1. FEI takes action against Russia and Belarus
After the FEI executive board met yesterday (28 February) and unanimously condemned the invasion of Ukraine by Russian military forces, the FEI has announced it is removing all international equestrian events in Russia and Belarus from its calendar. This follows a statement from the International Olympic Committee urging international sports federations to relocate or cancel their sports events. It is also freezing all FEI Solidarity and development activities and plans to cancel or relocate, where possible, FEI courses for officials scheduled to be held in Russia and Belarus in 2022. A FEI Solidarity relief fund of 1 million Swiss Francs (£813,760) is being allocated to help the equestrian community in Ukraine. The FEI is liaising closely with the Ukrainian federation and neighbouring countries to facilitate and coordinate logistical support as well as the financial aid.
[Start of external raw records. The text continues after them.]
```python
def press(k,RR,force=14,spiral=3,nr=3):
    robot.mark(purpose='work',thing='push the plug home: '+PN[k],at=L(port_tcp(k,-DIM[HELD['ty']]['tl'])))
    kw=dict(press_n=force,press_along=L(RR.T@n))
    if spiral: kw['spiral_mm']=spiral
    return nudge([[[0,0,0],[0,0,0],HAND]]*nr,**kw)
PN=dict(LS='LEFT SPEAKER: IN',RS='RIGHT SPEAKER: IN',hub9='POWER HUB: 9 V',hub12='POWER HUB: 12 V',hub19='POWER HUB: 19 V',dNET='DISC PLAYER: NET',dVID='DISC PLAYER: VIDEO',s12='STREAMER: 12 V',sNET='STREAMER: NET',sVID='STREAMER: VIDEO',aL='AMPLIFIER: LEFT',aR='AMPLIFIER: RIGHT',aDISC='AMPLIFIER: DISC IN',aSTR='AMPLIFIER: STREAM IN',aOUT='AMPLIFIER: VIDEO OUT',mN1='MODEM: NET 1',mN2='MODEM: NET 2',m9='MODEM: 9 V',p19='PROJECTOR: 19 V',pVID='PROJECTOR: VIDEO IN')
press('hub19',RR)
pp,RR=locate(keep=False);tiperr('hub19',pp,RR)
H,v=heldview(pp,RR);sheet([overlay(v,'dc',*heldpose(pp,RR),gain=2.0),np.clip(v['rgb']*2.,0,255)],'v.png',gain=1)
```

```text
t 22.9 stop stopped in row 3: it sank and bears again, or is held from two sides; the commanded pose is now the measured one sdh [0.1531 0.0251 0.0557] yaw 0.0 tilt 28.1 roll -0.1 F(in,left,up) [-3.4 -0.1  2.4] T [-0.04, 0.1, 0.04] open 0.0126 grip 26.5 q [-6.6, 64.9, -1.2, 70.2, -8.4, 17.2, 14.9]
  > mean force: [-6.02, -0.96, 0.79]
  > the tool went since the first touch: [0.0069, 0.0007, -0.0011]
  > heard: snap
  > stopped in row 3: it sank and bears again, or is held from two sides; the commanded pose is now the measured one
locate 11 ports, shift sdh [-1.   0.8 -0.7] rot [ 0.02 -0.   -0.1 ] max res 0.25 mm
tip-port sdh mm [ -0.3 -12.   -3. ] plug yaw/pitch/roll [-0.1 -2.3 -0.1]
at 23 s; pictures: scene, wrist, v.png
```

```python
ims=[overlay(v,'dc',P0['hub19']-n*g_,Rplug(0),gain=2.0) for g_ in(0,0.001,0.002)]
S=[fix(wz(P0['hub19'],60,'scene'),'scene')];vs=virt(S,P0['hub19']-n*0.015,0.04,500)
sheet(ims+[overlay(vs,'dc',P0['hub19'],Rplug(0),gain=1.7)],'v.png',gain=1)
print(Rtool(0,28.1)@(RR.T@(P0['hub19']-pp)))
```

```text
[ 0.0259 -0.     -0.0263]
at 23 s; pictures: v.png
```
2. New rules for eventing prize money
British Eventing is introducing new rules on prize money that will mean section winners take home at least their entry and start fee (before VAT) in sections where prize money is offered. At lower levels (BE80 to BE100), first place will be at least 100% of the entry and start fee, less VAT, rising to 140% at novice, 150% at intermediate and 200% at advanced. Prize money will be allocated on a new ratio system, which means money will trickle further down the placings at higher levels, compared to the lower levels. The upper cap has also been scrapped, opening the door to the potential for big money prizes if investment is found. Prizes in kind in lieu of money will be scrapped at all levels from 2023.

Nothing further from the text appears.